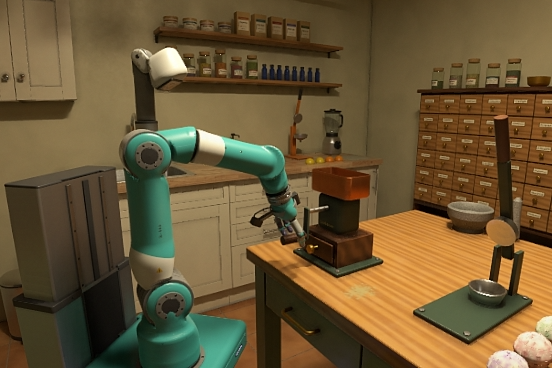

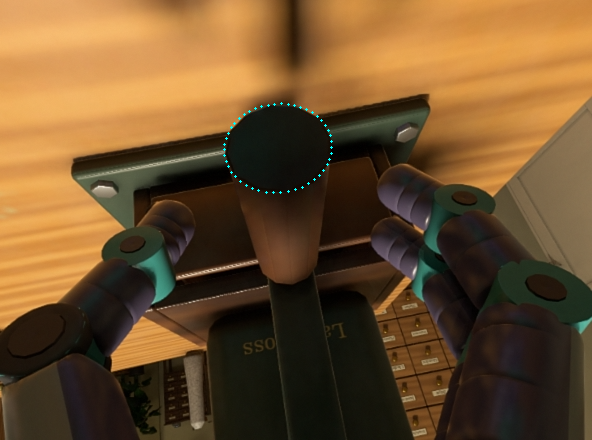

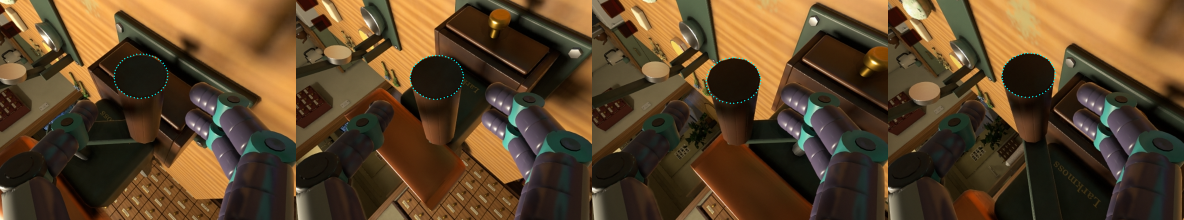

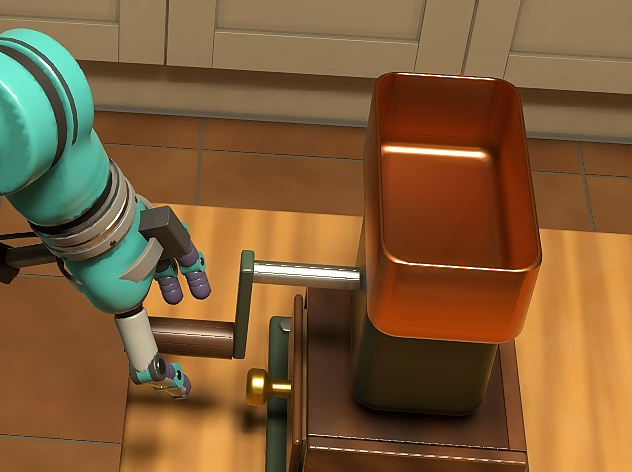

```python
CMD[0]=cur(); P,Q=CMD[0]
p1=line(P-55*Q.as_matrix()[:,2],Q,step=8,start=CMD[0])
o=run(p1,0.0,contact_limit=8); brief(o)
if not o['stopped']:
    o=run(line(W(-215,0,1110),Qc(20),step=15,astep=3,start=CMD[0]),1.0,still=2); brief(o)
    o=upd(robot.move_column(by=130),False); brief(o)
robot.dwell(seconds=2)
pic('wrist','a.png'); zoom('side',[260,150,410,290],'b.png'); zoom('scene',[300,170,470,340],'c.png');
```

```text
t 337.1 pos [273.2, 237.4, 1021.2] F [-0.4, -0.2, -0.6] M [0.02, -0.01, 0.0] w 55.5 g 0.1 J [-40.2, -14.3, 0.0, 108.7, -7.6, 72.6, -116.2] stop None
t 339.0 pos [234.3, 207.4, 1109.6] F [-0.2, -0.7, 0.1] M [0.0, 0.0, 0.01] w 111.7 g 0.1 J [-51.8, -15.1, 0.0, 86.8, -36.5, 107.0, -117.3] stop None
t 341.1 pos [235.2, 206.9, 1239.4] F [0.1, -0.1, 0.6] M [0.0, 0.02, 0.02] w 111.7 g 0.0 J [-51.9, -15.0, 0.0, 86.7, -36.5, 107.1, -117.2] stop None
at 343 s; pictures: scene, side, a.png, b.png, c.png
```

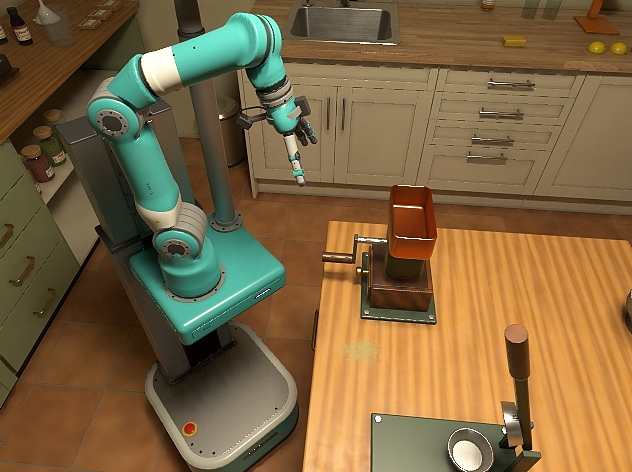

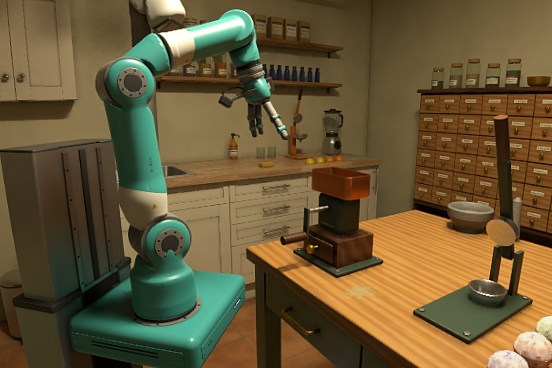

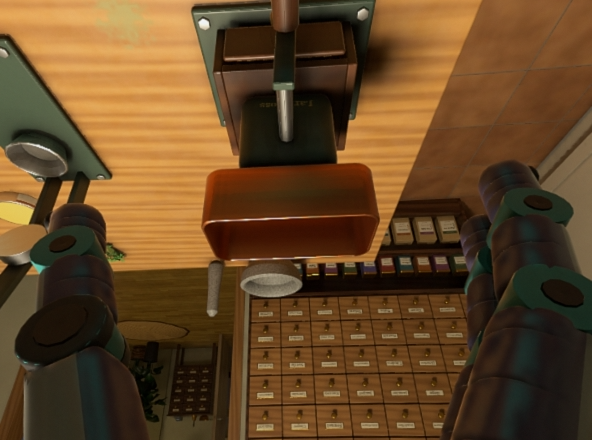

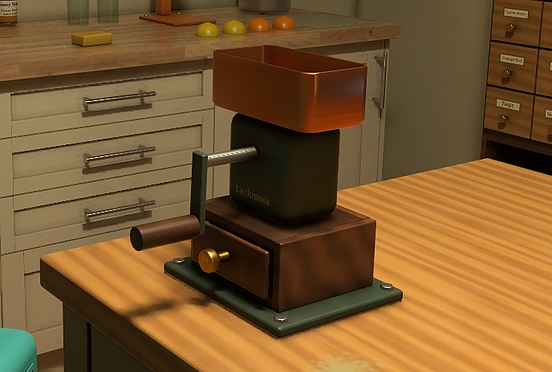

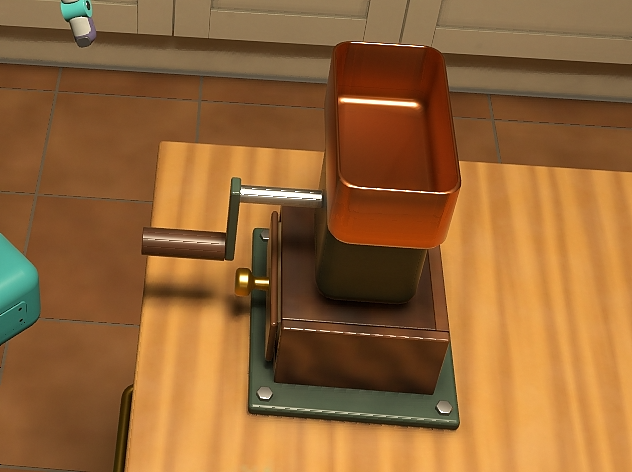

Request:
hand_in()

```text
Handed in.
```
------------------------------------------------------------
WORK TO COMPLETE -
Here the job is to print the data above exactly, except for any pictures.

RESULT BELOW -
```python
CMD[0]=cur(); P,Q=CMD[0]
p1=line(P-55*Q.as_matrix()[:,2],Q,step=8,start=CMD[0])
o=run(p1,0.0,contact_limit=8); brief(o)
if not o['stopped']:
    o=run(line(W(-215,0,1110),Qc(20),step=15,astep=3,start=CMD[0]),1.0,still=2); brief(o)
    o=upd(robot.move_column(by=130),False); brief(o)
robot.dwell(seconds=2)
pic('wrist','a.png'); zoom('side',[260,150,410,290],'b.png'); zoom('scene',[300,170,470,340],'c.png');
```

```text
t 337.1 pos [273.2, 237.4, 1021.2] F [-0.4, -0.2, -0.6] M [0.02, -0.01, 0.0] w 55.5 g 0.1 J [-40.2, -14.3, 0.0, 108.7, -7.6, 72.6, -116.2] stop None
t 339.0 pos [234.3, 207.4, 1109.6] F [-0.2, -0.7, 0.1] M [0.0, 0.0, 0.01] w 111.7 g 0.1 J [-51.8, -15.1, 0.0, 86.8, -36.5, 107.0, -117.3] stop None
t 341.1 pos [235.2, 206.9, 1239.4] F [0.1, -0.1, 0.6] M [0.0, 0.02, 0.02] w 111.7 g 0.0 J [-51.9, -15.0, 0.0, 86.7, -36.5, 107.1, -117.2] stop None
at 343 s; pictures: scene, side, a.png, b.png, c.png
```






Request:
hand_in()

```text
Handed in.
```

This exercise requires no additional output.